Why Optical Character Recognition Holds Back Progress

Optical Character Recognition (OCR) has been around a long time. So long, in fact – it’s become mired in confusion and mismatched expectations.

Most organizations still use a lot of paper and PDF documents. While some industries are particularly drawn to paper, humanity is a long way off from eradicating the exchange of information through documents and forms.

Enterprise OCR provided by “OCR Engines” from vendors such as Tesseract, ABBYY, OmniPage, AnyDoc, Transym, Azure, Google, and others are only a small part of what organizations really need.

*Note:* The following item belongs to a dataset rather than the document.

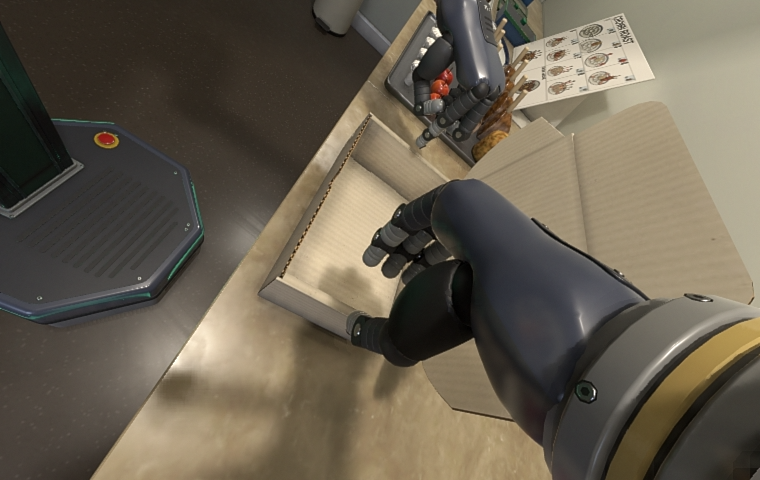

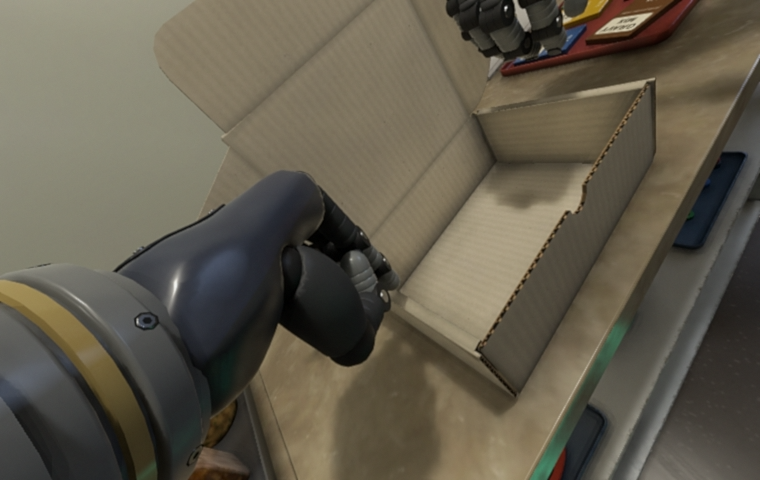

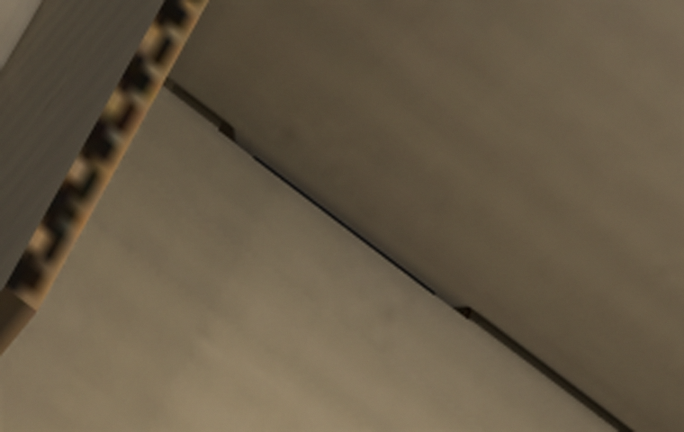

While OCR is still a relevant technology, the secret to getting accurate text from documents isn’t crafting a better recognition engine.

I talk to people every day who are looking for better OCR. What they’re really looking for is a better way to get accurate information from data trapped in documents. It’s only possible with two things: Dealing with OCR killers and machine reading.

Why Imperfect Documents Kill OCR

Take a skewed document image, for example. Independent research and our own observations prove you’ll get a maximum of 40% recognition accuracy. And the reality is that you’ll probably get less, which is pretty much worthless. Errors in dates, numbers, amounts, names, etc. make trusting the data difficult.

Document skewing isn’t the only OCR killer. Poor scan quality, hole punches, pictures, data in tables, mismatched font types, and text that spans pages all wreak havoc on OCR. And these are just some of the complications. If the solution is manual human review – that’s just too time-consuming and expensive for projects with hundreds of thousands or millions of pages.

Machine Reading

Machine reading is what OCR was when it was first mainstream. It’s innovative because it combines powerful data sciences and image processing tools that strike back at OCR killers.

Machine reading solutions combine better than twice-as-accurate OCR, and intelligent integration of information contained within documents. It’s the heart of modern data integration from physical and electronic documents.

If your organization is performing OCR using off-the-shelf OCR products, or older document capture solutions, you’re missing out on maximizing the full potential of information contained within your documents.

And if human review is a central component of your workflows – good news!

You’re perfectly positioned to make a technology change that will return an immense amount of valuable resources.